We've always been able to get IP to run, so the Internet has
satisfied my design criteria. But I didn't have a clue that
we would end up with anything like the scale of what we have
now, let alone the scale that it's likely to reach by the
end of the decade.
On scaling
The somewhat embarrassing thing is that the network address
space is under pressure now. The original design of 1973 and
1974 contemplated a total of 256 networks. There was only
one LAN at PARC, and all the other networks were regional
or
nationwide networks. We didn't think there would be more than
256 research networks involved. When it became clear there
would be a lot of local area networks, we invented the concept
of Class A, B, and C addresses. In Class C there were several
million network IDs. But the problem that was not foreseen
was that the routing protocols and Internet topology were
not well suited for handling an extremely large number of
network IDs. So people preferred to use Class B and subnetting
instead. We have a rather sparsely allocated address space
in the current Internet design, with Class B allocated to
excess and Class A and C allocated only lightly.

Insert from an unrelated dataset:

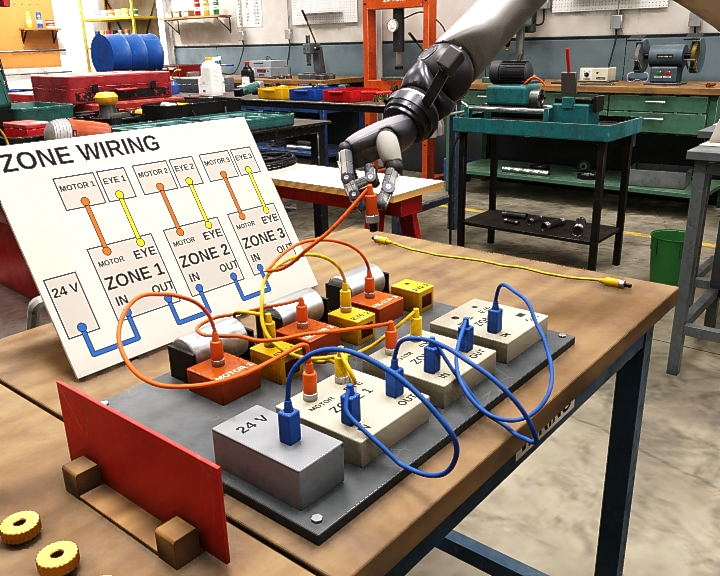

The lesson is that there is a complex interaction between
routing protocols, topology, and scaling, and that determines
what Internet routing structure will be necessary for the
next ten to twenty years.
When I was chairman of the Internet Activities Board and
went to the IETF and IAB to characterize the problem, it was
clear that the solution had to be incrementally deployable.
You can deploy something in parallel, but then how do the
new and old
interwork? We are seeing proposals of varying kinds to deal
with the problem. Some kind of backward compatibility is highly
desirable until you can't assign 32-bit address space. Translating
gateways have the defect that when you're halfway through,
half the community is transitioned and half isn't, and all
the traffic between the two has to go through the translating
gateway and it's hard to have enough resources to do
this.
It's still a little early to tell how well the alternatives
will satisfy the requirements. We are also dealing not only
with the scaling problem, but also with the need not to foreclose
important new features, such as concepts of flows, the ability
to handle multicasting, and concepts of accounting.